Document number: 3327
Date: Sun 08 Mar 1874
Recipient: TALBOT William Henry Fox
Author: TALBOT Constance, née Mundy
Collection: British Library, London, Manuscripts - Fox Talbot Collection
Last updated: 17th August 2016

4 Circus, <1>
Sunday –

My dear Henry

We quite understand about the Package containing 2 Cases from New York. – It is what we had been expecting from M. de Billier <2> – Please do let me have the Letter which you have received from the Ship-Agent at Liverpool, and the required explanation shall be given – On receipt of this he will state the amount of his claim for custom’s entry. Or perhaps he has already specified the amount in the letter which you hold. The freightage to Liverpool has been pre-paid as your doubtless observed in the Invoice of Messrs Acker Merrall & Condit – 21/– We will make it right – and the cases will be duly forwarded, as addressed, to 4 Circus. Yesterday the weather was as enjoyable here as you found it at Lacock – We drove to 2 Nursery gardens. and made a few small purchases of Spring things for this garden – Our hyacinths, tulips &c are in a very promising state, & we have a Ribes <3> in flower against the well. In the Park are some beautiful Almond trees in full bloom – Pretty as it is here, I am nevertheless wishful to see how the garden is looking at Lacock – and I believe Rd will be going over towards the end of the week.
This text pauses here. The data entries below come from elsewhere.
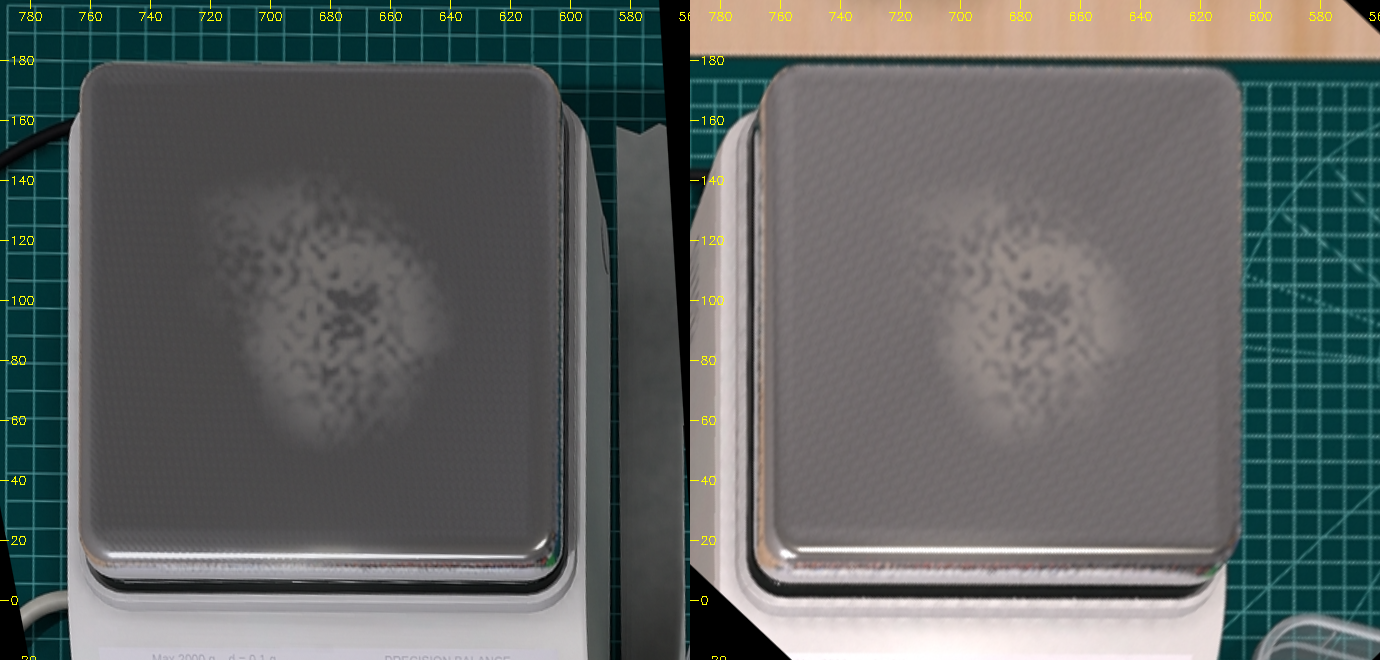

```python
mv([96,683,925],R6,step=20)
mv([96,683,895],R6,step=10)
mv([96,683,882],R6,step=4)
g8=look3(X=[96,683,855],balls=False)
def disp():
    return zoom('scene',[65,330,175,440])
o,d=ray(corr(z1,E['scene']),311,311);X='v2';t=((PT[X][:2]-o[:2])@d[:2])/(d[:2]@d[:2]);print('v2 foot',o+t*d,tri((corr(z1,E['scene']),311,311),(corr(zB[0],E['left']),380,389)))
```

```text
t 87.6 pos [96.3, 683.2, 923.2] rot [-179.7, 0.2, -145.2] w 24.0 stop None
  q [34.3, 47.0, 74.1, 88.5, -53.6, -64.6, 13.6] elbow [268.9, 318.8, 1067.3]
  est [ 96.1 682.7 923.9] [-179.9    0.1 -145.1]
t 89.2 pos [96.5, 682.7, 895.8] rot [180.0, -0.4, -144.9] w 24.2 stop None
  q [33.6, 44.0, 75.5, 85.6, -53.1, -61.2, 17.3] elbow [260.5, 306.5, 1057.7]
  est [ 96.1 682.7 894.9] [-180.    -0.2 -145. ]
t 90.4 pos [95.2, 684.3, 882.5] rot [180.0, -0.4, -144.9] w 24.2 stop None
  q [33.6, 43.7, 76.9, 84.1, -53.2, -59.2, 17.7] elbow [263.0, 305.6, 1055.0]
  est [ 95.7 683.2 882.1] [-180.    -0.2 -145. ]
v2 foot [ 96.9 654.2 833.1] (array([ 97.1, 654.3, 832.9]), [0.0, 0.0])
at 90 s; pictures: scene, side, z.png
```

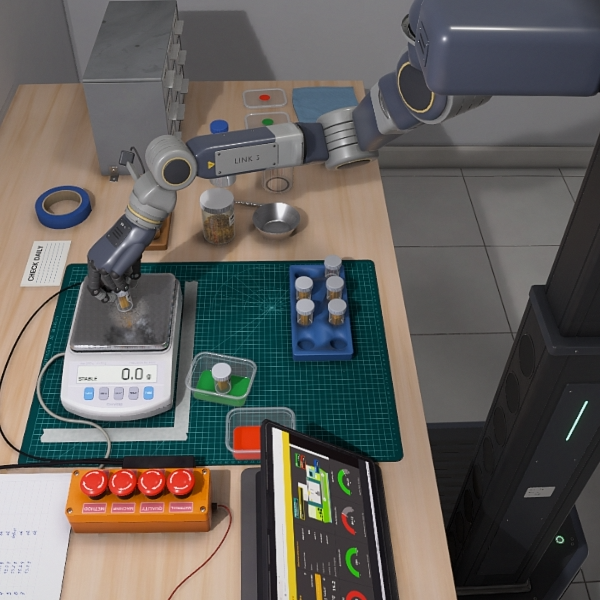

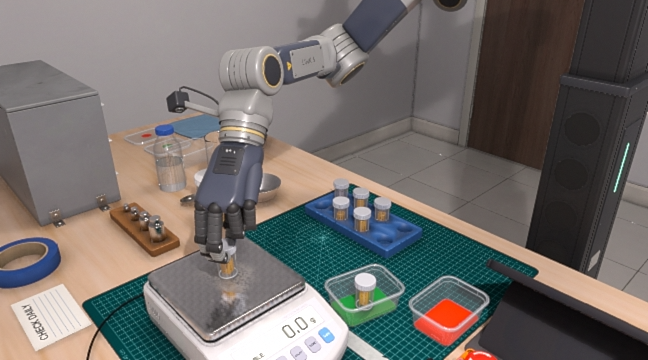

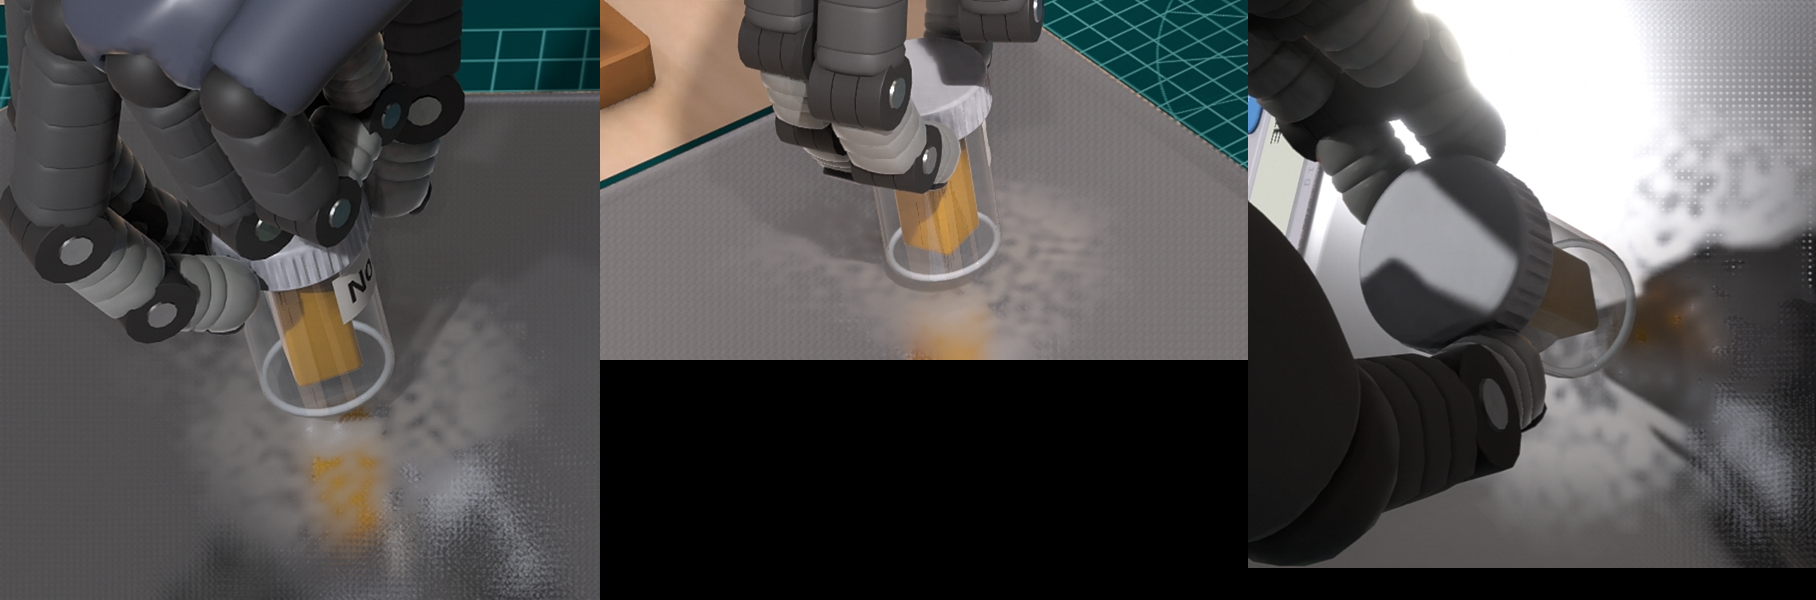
If I should feel tolerably energetic that morning, I will accompany her.

I hope we shall soon see the end of that odious Ashantee War. <4> All honor to Sir G Wolseley <5> for the skill with which he [illegible deletion] is bringing it to a close! – I was reading just now an amusing notice in Friday’s Times of Mr Skertchley’s adventures in Dohomey [sic] – to which he turned aside when the war prevented him from Entomologysing in Ashantee: did you read it? –<6>

The casualties of the War are most distressing – but I have long felt satisfied of Rice Nicholl’s <7> safety. a notice having been given of the Hampshire man (his namesake) – Who I wonder is the Lt Mundy, reported as killed? I must ask Harriot when I write –<8>

Your affectionate
Constance


Notes:

1. 4 the Circus, Bath; frequent summer home of Constance Talbot, now a Museum of Costume.

2. Amélina Petit De Billier, ‘Mamie’, ‘Amandier’ (1798–1876), governess and later close friend of the Talbot family [See Amélina's journal].

3. Currant, gooseberry.

4. The wars that took place at Ashantee, Western Africa (1873–1874).

5. Sir Garnet Wolseley (1833–1913).

6. J. Alfred Skertchly, Dahomey As It Is (London: Chapman and Hall, 1874). Part of which was published in The Times (London), Friday, 6 March 1874, p. 7.

7. Probably the son of Jane Harriet Nicholl, née Talbot (1796–1874).

8. Sub-Lt R Mundy was injured in the great twelve hour battle on 31 January. Harriot Georgiana Mundy, née Frampton (1806-1886), WHFT’s cousin & sister-in-law.